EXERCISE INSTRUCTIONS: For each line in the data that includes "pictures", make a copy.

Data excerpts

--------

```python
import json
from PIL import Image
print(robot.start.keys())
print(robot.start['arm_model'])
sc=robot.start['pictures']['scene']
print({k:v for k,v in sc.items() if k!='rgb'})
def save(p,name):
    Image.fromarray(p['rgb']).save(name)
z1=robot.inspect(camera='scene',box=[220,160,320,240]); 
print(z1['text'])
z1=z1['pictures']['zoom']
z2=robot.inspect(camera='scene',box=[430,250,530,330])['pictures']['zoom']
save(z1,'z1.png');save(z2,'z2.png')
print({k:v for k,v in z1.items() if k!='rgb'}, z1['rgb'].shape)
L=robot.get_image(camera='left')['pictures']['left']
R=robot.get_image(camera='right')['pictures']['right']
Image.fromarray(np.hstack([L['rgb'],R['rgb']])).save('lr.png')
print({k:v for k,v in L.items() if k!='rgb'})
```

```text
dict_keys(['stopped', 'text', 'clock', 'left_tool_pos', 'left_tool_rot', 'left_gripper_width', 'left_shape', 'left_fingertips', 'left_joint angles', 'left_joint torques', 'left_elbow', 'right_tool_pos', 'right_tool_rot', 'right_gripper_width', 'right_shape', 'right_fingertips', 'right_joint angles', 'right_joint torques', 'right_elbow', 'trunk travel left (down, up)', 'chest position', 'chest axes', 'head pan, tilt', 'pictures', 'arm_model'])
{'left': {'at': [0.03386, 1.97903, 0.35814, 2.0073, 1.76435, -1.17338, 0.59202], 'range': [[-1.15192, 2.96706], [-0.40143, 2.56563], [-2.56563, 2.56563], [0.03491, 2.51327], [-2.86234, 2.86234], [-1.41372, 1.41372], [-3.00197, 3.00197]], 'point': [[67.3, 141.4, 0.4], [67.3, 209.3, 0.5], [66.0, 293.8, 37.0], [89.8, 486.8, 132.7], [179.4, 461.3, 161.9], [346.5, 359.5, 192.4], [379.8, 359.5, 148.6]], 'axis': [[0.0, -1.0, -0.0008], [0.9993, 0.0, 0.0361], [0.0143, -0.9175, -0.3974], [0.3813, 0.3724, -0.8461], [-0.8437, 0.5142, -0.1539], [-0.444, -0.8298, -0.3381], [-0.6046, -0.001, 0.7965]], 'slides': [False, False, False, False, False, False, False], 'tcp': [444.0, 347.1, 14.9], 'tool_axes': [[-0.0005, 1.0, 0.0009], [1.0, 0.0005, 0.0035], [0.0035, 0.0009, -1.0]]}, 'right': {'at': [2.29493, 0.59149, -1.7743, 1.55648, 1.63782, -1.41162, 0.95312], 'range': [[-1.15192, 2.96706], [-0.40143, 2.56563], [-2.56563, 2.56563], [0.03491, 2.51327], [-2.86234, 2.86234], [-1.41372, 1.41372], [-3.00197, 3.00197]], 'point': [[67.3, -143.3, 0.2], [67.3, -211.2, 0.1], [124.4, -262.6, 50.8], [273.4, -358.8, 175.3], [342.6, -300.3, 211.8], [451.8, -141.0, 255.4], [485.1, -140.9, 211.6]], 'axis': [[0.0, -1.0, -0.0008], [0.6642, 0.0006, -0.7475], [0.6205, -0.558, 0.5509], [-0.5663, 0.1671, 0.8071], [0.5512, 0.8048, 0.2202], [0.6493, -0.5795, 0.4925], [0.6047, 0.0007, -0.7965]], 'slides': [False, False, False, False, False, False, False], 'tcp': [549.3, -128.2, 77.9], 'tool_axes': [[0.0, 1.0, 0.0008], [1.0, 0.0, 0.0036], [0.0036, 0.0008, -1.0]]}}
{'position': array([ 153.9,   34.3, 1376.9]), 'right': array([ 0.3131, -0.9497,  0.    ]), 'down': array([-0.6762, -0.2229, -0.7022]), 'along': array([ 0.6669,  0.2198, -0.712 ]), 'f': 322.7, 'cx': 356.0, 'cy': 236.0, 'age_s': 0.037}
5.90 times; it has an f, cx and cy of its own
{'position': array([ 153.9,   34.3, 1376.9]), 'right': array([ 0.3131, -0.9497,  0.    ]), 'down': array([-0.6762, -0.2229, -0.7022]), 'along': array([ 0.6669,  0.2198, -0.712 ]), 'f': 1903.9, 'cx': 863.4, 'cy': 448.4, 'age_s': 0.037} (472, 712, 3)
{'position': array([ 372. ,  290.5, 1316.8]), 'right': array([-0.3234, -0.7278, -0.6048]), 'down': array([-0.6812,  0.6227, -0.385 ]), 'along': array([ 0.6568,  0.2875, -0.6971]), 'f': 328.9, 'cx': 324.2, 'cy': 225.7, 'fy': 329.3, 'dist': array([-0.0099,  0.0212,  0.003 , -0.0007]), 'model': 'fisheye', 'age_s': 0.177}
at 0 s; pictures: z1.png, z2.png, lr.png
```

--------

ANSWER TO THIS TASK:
sc=robot.start['pictures']['scene']
z1=z1['pictures']['zoom']
z2=robot.inspect(camera='scene',box=[430,250,530,330])['pictures']['zoom']
L=robot.get_image(camera='left')['pictures']['left']
R=robot.get_image(camera='right')['pictures']['right']
dict_keys(['stopped', 'text', 'clock', 'left_tool_pos', 'left_tool_rot', 'left_gripper_width', 'left_shape', 'left_fingertips', 'left_joint angles', 'left_joint torques', 'left_elbow', 'right_tool_pos', 'right_tool_rot', 'right_gripper_width', 'right_shape', 'right_fingertips', 'right_joint angles', 'right_joint torques', 'right_elbow', 'trunk travel left (down, up)', 'chest position', 'chest axes', 'head pan, tilt', 'pictures', 'arm_model'])
at 0 s; pictures: z1.png, z2.png, lr.png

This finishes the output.